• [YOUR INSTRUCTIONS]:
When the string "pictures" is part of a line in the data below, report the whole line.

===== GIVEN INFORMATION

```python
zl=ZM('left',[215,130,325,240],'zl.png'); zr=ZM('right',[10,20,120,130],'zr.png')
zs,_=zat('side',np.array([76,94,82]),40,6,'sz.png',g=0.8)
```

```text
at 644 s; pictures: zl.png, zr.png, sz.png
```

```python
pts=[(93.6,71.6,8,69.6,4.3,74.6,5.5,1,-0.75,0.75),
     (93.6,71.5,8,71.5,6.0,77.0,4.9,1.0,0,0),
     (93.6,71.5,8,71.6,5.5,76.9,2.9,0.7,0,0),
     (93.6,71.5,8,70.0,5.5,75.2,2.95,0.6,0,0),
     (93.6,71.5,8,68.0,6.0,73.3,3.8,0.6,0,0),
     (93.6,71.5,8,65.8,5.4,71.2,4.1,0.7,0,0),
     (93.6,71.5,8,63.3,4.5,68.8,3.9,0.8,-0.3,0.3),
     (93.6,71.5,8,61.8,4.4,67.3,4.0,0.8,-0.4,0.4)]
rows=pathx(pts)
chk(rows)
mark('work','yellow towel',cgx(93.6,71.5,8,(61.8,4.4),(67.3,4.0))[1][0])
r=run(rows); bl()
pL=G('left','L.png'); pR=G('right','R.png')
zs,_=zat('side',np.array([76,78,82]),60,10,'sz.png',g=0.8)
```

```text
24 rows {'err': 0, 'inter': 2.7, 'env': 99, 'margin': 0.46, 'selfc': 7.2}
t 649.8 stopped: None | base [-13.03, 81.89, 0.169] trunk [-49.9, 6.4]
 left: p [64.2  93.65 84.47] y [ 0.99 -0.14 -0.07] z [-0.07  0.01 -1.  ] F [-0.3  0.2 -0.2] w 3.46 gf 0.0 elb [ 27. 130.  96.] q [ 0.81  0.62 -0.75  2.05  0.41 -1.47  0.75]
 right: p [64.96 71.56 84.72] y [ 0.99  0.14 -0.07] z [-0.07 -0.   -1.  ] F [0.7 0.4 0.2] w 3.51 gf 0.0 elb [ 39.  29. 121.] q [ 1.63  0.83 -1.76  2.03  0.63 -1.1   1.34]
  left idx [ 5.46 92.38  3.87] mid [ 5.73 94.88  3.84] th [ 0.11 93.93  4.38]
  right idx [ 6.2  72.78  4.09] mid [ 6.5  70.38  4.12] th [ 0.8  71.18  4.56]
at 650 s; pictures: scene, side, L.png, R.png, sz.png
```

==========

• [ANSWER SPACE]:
at 644 s; pictures: zl.png, zr.png, sz.png
at 650 s; pictures: scene, side, L.png, R.png, sz.png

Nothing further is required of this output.